Wednesday, January 27, 2010

SOTU

Tonight is President Obama's first State of the Union address to Congress.  I have high hopes for what he will say and what he can accomplish afterwards.  I hope he outlines a strong, specific plan for how he wants Congress to proceed with the healthcare reform bill.  I hope that plan includes passing the Senate bill along with a reconciliation bill that fixes some of the Senate bill's problems (omit Medicaid funding for Nebraska, create a national exchange, a weaker excise tax on "cadillac plans").  This will make Republicans howl, but they will howl regardless, and they have not been willing to compromise so it makes no sense to keep trying. 
The Republican plan was to obstruct and slow down the process as much as possible with the hope that the Democrats would simply implode due to their own internal haggling, or something unforeseen would eventually happen that would derail the whole thing.  The strategy worked, and they got their unforeseen event in Scott Brown's election in Massachusettes.  At this point there is no starting over.  There is only quiting, or pushing ahead by whatever means is still available.

I hope the President makes a push to enact legislation addressing global warming. The cap and trade bill has already been passed by the House, and would go a long way towards reducing our greenhouse gas emissions. Most of the revenue raised by cap and trade would go towards enhancing development of industries that reduce greenhouse gases, but some of the money would help reduce the budget deficit. Addressing global warming is a moral imperative, just like universal access to healthcare.

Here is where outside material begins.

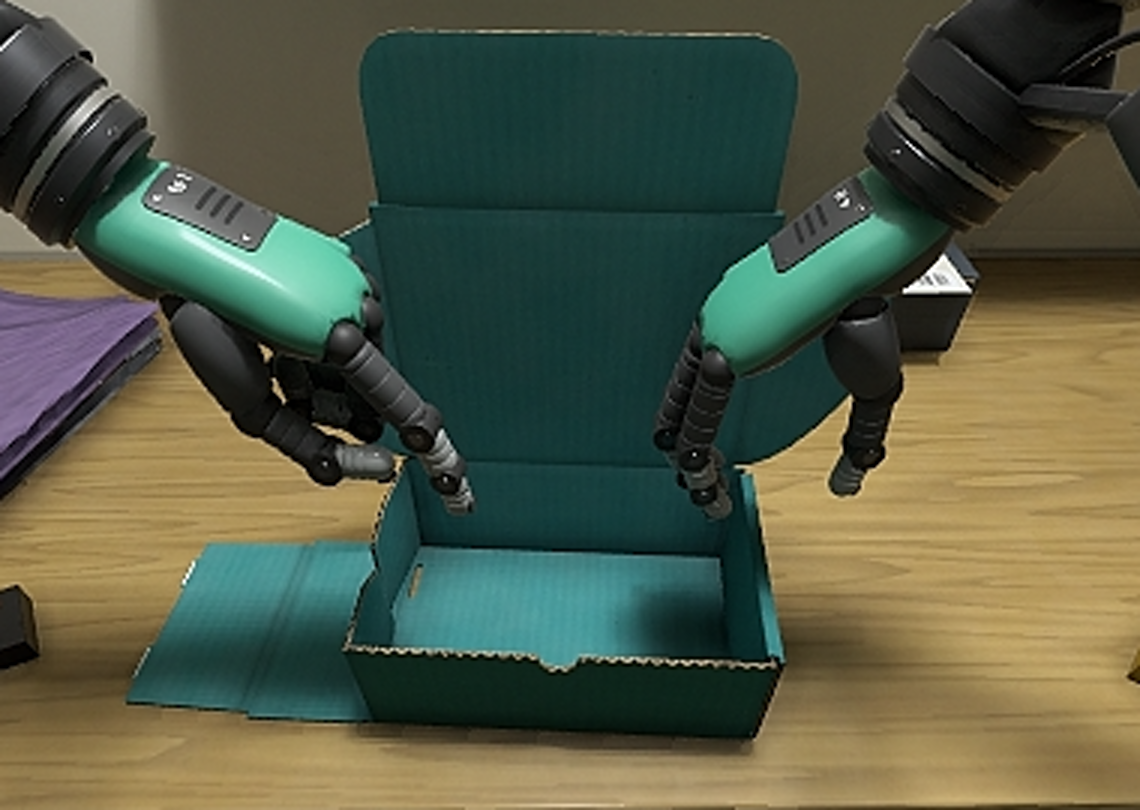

Finally, I also hope the President tackles the budget deficit.  Passing healthcare reform and cap and trade will go a little way towards reducing the budget deficit, and so will the spending freeze that has been reported.  I hope he will make a serious effort at further reducing spending by cutting terrible programs that have powerful special interest backing, like farm subsidies, as well as cutting defense spending.  I believe we can and should reduce our military spending as we wind down the Iraq and Afghanistan wars.

To my mind these three issues are the most important to ensuring long term prosperity.  The recession has ended and jobs will eventually come back, but the public needs reassurance that we have a long term plan and that the government is capable of governing.  Success breeds confidence and confidence breeds success.  President Obama needs a win right now, and tonight is his chance push Congress to give him one.

1 comment:

LaurenS said...

I hope too that he stays true to himself. I am tired of people complaining that he isn't this or is too that. I think he was voted into office for his perspectives, not that he can parrot the ideas of others or that he can pander to groups.

His "base", whatever that may be, will support him so long as they believe Obama is operating with integrity and with the best interests of the people in mind. Obama is a source of hope so long as he inspires us to reach our potential.

He needs to inspire us to be better, to be more, to get out of the quagmire of complaints, synicism, and crybabyism that's overruning political discourse.